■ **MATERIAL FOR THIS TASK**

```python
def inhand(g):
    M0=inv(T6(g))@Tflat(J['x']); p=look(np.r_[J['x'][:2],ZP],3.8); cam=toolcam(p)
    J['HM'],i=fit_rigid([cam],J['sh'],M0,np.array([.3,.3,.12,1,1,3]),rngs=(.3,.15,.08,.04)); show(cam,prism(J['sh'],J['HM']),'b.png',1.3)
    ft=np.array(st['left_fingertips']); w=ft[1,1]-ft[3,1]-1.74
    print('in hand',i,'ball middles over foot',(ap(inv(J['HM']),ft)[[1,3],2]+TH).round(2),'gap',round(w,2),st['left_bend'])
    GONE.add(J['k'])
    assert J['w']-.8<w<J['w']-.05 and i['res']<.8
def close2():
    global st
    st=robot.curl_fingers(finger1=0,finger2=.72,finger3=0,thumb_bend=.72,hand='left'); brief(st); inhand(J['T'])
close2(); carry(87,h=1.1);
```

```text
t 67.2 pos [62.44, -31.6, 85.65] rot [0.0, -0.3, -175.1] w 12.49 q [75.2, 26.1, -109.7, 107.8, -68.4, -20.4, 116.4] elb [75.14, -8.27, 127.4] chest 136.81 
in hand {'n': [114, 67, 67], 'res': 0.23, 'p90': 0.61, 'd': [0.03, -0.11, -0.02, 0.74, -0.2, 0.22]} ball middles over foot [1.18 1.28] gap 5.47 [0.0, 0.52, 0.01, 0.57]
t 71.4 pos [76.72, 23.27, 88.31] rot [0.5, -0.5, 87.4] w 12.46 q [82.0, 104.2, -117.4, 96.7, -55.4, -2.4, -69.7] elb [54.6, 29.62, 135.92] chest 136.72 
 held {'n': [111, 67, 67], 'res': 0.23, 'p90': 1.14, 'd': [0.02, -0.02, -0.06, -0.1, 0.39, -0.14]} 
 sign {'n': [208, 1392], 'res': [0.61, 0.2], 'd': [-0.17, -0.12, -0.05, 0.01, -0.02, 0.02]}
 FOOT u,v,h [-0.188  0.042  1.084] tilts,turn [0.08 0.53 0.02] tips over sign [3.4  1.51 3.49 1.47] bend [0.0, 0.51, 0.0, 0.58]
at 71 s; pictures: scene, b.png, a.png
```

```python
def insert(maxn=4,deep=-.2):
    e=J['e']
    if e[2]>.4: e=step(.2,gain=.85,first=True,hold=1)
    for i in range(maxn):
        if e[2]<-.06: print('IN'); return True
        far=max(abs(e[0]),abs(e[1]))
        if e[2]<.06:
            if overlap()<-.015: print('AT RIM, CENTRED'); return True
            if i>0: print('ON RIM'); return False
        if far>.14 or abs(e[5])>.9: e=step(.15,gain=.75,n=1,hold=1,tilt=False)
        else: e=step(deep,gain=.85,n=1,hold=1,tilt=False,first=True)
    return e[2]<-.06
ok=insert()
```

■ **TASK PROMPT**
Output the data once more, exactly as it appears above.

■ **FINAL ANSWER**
```python
def inhand(g):
    M0=inv(T6(g))@Tflat(J['x']); p=look(np.r_[J['x'][:2],ZP],3.8); cam=toolcam(p)
    J['HM'],i=fit_rigid([cam],J['sh'],M0,np.array([.3,.3,.12,1,1,3]),rngs=(.3,.15,.08,.04)); show(cam,prism(J['sh'],J['HM']),'b.png',1.3)
    ft=np.array(st['left_fingertips']); w=ft[1,1]-ft[3,1]-1.74
    print('in hand',i,'ball middles over foot',(ap(inv(J['HM']),ft)[[1,3],2]+TH).round(2),'gap',round(w,2),st['left_bend'])
    GONE.add(J['k'])
    assert J['w']-.8<w<J['w']-.05 and i['res']<.8
def close2():
    global st
    st=robot.curl_fingers(finger1=0,finger2=.72,finger3=0,thumb_bend=.72,hand='left'); brief(st); inhand(J['T'])
close2(); carry(87,h=1.1);
```

```text
t 67.2 pos [62.44, -31.6, 85.65] rot [0.0, -0.3, -175.1] w 12.49 q [75.2, 26.1, -109.7, 107.8, -68.4, -20.4, 116.4] elb [75.14, -8.27, 127.4] chest 136.81 
in hand {'n': [114, 67, 67], 'res': 0.23, 'p90': 0.61, 'd': [0.03, -0.11, -0.02, 0.74, -0.2, 0.22]} ball middles over foot [1.18 1.28] gap 5.47 [0.0, 0.52, 0.01, 0.57]
t 71.4 pos [76.72, 23.27, 88.31] rot [0.5, -0.5, 87.4] w 12.46 q [82.0, 104.2, -117.4, 96.7, -55.4, -2.4, -69.7] elb [54.6, 29.62, 135.92] chest 136.72 
 held {'n': [111, 67, 67], 'res': 0.23, 'p90': 1.14, 'd': [0.02, -0.02, -0.06, -0.1, 0.39, -0.14]} 
 sign {'n': [208, 1392], 'res': [0.61, 0.2], 'd': [-0.17, -0.12, -0.05, 0.01, -0.02, 0.02]}
 FOOT u,v,h [-0.188  0.042  1.084] tilts,turn [0.08 0.53 0.02] tips over sign [3.4  1.51 3.49 1.47] bend [0.0, 0.51, 0.0, 0.58]
at 71 s; pictures: scene, b.png, a.png
```

```python
def insert(maxn=4,deep=-.2):
    e=J['e']
    if e[2]>.4: e=step(.2,gain=.85,first=True,hold=1)
    for i in range(maxn):
        if e[2]<-.06: print('IN'); return True
        far=max(abs(e[0]),abs(e[1]))
        if e[2]<.06:
            if overlap()<-.015: print('AT RIM, CENTRED'); return True
            if i>0: print('ON RIM'); return False
        if far>.14 or abs(e[5])>.9: e=step(.15,gain=.75,n=1,hold=1,tilt=False)
        else: e=step(deep,gain=.85,n=1,hold=1,tilt=False,first=True)
    return e[2]<-.06
ok=insert()
```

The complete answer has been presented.